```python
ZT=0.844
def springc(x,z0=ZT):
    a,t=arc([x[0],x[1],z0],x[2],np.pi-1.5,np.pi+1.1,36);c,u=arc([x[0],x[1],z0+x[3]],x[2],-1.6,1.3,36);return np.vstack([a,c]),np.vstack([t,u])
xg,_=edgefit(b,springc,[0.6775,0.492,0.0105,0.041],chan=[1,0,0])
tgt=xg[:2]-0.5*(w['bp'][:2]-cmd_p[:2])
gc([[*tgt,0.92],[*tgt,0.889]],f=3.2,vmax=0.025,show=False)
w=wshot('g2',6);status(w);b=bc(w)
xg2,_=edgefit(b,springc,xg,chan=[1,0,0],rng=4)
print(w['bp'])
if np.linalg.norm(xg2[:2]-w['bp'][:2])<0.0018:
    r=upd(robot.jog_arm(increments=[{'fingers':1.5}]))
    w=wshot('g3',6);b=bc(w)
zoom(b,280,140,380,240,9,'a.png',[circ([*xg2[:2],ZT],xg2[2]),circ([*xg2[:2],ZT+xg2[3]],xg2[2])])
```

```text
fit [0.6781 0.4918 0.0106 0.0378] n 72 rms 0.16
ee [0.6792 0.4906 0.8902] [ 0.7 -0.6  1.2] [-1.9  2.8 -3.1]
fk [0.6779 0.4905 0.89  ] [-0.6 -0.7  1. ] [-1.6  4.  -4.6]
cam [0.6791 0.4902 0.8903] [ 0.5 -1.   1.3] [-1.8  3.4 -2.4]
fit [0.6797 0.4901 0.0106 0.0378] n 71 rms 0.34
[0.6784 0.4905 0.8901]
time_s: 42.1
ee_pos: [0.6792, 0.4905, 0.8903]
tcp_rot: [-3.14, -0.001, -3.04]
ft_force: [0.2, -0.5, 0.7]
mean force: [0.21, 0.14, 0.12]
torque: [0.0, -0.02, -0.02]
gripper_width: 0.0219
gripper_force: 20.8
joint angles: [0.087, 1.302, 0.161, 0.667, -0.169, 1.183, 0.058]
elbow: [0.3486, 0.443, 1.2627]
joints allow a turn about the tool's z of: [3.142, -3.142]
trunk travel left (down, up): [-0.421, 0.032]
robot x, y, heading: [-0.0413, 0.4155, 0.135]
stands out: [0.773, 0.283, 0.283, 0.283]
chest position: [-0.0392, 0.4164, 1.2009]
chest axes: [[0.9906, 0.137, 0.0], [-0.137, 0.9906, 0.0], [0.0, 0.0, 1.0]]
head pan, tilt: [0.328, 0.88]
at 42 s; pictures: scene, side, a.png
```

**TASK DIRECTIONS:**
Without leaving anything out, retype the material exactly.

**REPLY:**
```python
ZT=0.844
def springc(x,z0=ZT):
    a,t=arc([x[0],x[1],z0],x[2],np.pi-1.5,np.pi+1.1,36);c,u=arc([x[0],x[1],z0+x[3]],x[2],-1.6,1.3,36);return np.vstack([a,c]),np.vstack([t,u])
xg,_=edgefit(b,springc,[0.6775,0.492,0.0105,0.041],chan=[1,0,0])
tgt=xg[:2]-0.5*(w['bp'][:2]-cmd_p[:2])
gc([[*tgt,0.92],[*tgt,0.889]],f=3.2,vmax=0.025,show=False)
w=wshot('g2',6);status(w);b=bc(w)
xg2,_=edgefit(b,springc,xg,chan=[1,0,0],rng=4)
print(w['bp'])
if np.linalg.norm(xg2[:2]-w['bp'][:2])<0.0018:
    r=upd(robot.jog_arm(increments=[{'fingers':1.5}]))
    w=wshot('g3',6);b=bc(w)
zoom(b,280,140,380,240,9,'a.png',[circ([*xg2[:2],ZT],xg2[2]),circ([*xg2[:2],ZT+xg2[3]],xg2[2])])
```

```text
fit [0.6781 0.4918 0.0106 0.0378] n 72 rms 0.16
ee [0.6792 0.4906 0.8902] [ 0.7 -0.6  1.2] [-1.9  2.8 -3.1]
fk [0.6779 0.4905 0.89  ] [-0.6 -0.7  1. ] [-1.6  4.  -4.6]
cam [0.6791 0.4902 0.8903] [ 0.5 -1.   1.3] [-1.8  3.4 -2.4]
fit [0.6797 0.4901 0.0106 0.0378] n 71 rms 0.34
[0.6784 0.4905 0.8901]
time_s: 42.1
ee_pos: [0.6792, 0.4905, 0.8903]
tcp_rot: [-3.14, -0.001, -3.04]
ft_force: [0.2, -0.5, 0.7]
mean force: [0.21, 0.14, 0.12]
torque: [0.0, -0.02, -0.02]
gripper_width: 0.0219
gripper_force: 20.8
joint angles: [0.087, 1.302, 0.161, 0.667, -0.169, 1.183, 0.058]
elbow: [0.3486, 0.443, 1.2627]
joints allow a turn about the tool's z of: [3.142, -3.142]
trunk travel left (down, up): [-0.421, 0.032]
robot x, y, heading: [-0.0413, 0.4155, 0.135]
stands out: [0.773, 0.283, 0.283, 0.283]
chest position: [-0.0392, 0.4164, 1.2009]
chest axes: [[0.9906, 0.137, 0.0], [-0.137, 0.9906, 0.0], [0.0, 0.0, 1.0]]
head pan, tilt: [0.328, 0.88]
at 42 s; pictures: scene, side, a.png
```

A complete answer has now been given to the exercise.